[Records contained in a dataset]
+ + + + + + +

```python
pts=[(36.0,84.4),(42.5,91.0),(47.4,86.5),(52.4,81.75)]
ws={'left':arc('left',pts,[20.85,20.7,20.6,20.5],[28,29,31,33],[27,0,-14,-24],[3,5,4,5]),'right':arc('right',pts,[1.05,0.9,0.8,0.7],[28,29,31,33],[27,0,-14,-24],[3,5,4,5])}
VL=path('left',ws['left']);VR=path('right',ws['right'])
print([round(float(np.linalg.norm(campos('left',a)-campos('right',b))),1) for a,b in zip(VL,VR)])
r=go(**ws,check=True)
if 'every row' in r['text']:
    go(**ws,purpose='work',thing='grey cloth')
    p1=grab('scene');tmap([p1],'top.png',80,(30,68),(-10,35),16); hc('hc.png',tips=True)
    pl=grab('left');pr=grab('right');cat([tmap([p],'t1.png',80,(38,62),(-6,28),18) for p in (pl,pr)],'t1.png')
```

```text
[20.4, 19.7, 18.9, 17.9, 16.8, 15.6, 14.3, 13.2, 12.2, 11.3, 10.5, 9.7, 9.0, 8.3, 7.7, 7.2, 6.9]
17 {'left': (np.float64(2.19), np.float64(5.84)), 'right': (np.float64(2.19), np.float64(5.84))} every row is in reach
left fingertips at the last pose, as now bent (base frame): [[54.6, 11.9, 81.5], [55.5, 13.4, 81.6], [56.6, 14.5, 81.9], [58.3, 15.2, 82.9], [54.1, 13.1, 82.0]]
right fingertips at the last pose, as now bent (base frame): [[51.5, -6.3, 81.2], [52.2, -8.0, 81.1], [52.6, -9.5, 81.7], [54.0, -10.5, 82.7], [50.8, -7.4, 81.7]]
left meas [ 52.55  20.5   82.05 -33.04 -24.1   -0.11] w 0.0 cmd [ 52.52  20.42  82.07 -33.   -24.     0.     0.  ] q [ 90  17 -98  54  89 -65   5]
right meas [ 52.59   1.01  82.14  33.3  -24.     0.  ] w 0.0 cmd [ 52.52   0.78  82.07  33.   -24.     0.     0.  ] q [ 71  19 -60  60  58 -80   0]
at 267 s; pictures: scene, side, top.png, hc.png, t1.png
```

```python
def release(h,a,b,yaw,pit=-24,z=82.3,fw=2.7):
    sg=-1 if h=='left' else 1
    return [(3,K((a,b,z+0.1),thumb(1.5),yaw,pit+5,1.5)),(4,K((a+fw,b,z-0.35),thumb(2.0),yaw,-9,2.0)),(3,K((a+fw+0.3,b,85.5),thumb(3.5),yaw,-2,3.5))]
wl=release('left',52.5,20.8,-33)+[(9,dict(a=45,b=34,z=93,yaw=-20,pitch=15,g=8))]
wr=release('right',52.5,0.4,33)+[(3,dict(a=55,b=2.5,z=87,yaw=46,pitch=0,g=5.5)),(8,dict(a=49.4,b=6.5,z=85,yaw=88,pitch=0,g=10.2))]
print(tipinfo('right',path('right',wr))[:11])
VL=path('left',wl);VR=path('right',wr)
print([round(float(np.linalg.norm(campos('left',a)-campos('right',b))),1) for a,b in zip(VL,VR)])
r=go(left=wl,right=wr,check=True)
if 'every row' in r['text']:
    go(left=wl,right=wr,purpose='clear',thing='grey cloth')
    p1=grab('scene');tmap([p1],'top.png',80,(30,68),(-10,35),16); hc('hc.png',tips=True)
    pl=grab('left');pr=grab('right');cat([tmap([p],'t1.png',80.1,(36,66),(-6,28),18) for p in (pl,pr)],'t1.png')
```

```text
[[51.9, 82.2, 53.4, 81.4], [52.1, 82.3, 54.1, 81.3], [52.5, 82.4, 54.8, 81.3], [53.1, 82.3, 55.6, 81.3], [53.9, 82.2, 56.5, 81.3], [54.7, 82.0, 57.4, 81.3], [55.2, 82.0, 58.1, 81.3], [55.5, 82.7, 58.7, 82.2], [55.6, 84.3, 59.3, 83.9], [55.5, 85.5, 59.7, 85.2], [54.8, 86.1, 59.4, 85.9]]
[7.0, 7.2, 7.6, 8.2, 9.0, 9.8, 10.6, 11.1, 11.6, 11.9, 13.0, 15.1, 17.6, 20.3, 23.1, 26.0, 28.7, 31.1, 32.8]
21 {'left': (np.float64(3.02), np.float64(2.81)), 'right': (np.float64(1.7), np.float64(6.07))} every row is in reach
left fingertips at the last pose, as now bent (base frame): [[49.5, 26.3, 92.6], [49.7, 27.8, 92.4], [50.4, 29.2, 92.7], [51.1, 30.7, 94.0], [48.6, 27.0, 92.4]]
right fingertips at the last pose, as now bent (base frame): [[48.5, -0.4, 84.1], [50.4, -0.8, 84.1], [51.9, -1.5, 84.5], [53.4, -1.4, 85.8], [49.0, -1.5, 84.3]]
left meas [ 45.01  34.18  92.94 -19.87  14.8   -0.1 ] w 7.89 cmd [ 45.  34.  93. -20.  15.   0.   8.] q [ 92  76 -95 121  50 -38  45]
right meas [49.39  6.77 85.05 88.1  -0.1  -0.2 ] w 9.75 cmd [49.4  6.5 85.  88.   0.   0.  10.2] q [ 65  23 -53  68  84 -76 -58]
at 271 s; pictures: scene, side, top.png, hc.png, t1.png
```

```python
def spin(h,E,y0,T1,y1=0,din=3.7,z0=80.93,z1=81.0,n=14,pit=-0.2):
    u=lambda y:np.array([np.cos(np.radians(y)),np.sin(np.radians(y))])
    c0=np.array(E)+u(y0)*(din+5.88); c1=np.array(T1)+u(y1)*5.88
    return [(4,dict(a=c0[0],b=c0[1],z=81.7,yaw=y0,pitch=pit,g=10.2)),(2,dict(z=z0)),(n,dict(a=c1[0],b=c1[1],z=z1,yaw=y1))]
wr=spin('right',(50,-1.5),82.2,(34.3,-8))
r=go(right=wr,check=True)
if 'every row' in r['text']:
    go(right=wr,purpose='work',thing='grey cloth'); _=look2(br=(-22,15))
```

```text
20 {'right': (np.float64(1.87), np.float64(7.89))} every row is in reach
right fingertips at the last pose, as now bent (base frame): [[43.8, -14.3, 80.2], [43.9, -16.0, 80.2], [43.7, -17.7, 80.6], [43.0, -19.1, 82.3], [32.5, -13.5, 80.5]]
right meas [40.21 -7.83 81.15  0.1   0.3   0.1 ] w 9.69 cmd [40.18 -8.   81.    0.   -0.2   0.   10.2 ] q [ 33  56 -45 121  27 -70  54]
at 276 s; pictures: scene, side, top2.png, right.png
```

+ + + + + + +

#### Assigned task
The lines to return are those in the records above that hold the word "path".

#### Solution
VL=path('left',ws['left']);VR=path('right',ws['right'])
print(tipinfo('right',path('right',wr))[:11])
VL=path('left',wl);VR=path('right',wr)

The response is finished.